Mimo wszystko jest to wyjątkowa przypowieść, jakiej zapewne jeszcze nie było. Pomysł był ciekawy, ale bohaterowie zamiast żywymi ludźmi, stali się tutaj lalkami wypowiadającymi pompatyczne kwestie. Gdyby właśnie nie ich dziwne zachowania, zapewne nikt by nie narzekał, ale scenariusz został po prosu źle napisany i wszystko to jest tak umowne, że aż irytuje. Nawet kilka momentów, w których reżyser stara się nas przestraszyć, to jakaś pomyłka. Niektóre sceny są nawet źle wyreżyserowane, jak na przykład ta, w której stwór wyskakuje ze ściany. Należy jednak pochwalić Shyamalana za to, że postanowił zrobić coś innego. Na podkreślenie zasługuje też ciekawy wątek z krytykiem filmowym, którego (delikatnie mówiąc) reżyser potraktował okrutnie. Swoją drogą to najzabawniejsza postać filmu.

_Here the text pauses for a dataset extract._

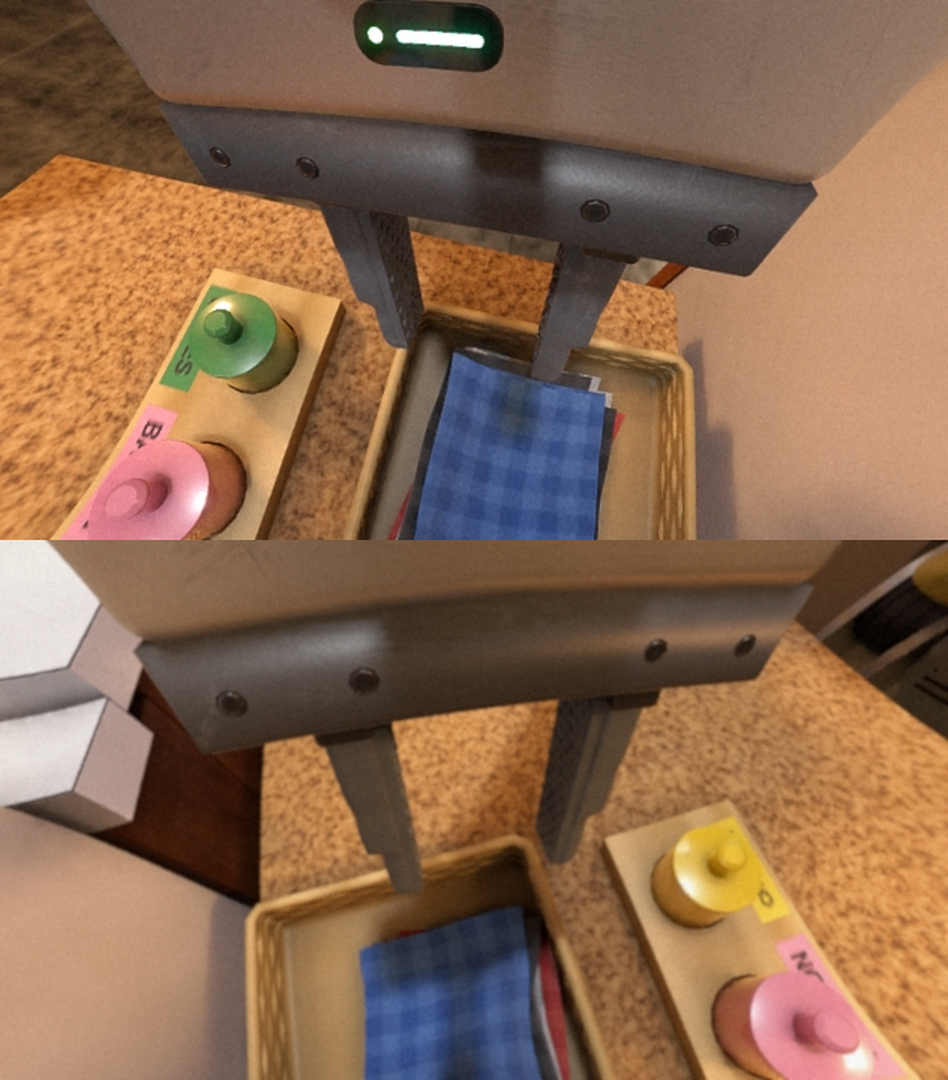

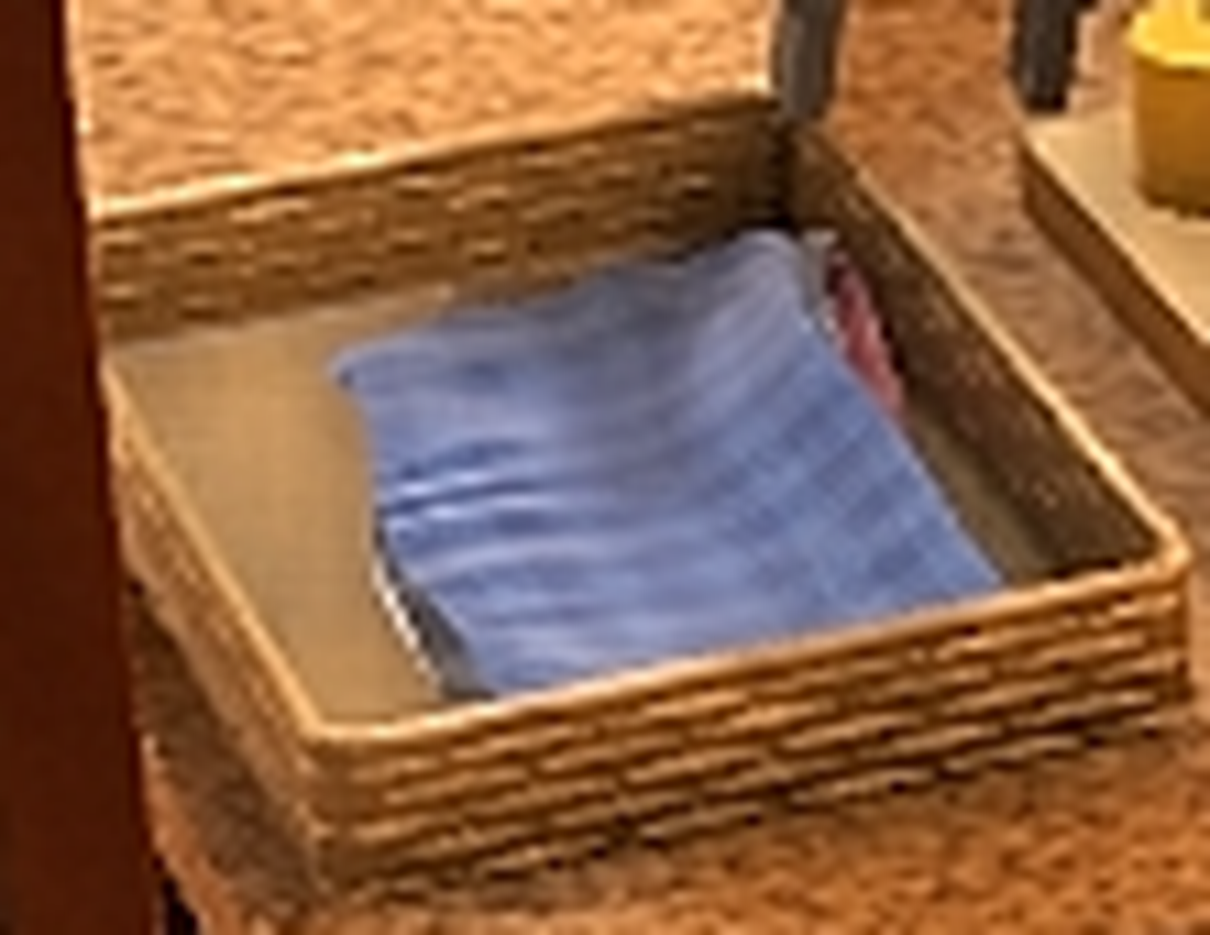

Z jednej strony jest coś pięknego w tym obrazie, ale z drugiej nie ukrywam, że jego seans potwornie mnie wymęczył. Choć nie myślałem, że się to zdarzy, za sprawą napisów końcowych, na mojej twarzy pojawił się uśmiech. Licząc od "Szóstego zmysłu" jest to najgorszy film Shyamalana. Może dzieciaki Shyamalana były usatysfakcjonowane, niestety ja nie jestem.
Nie rozumiem niezrozumienia tego filmu, dla mnie film genialny, jak większość pomysłów Shyamalana. Nie wiem tylko czemu nasi genialni tłumacze dodali kolor do wody :) SERDECZNIE POLECAM!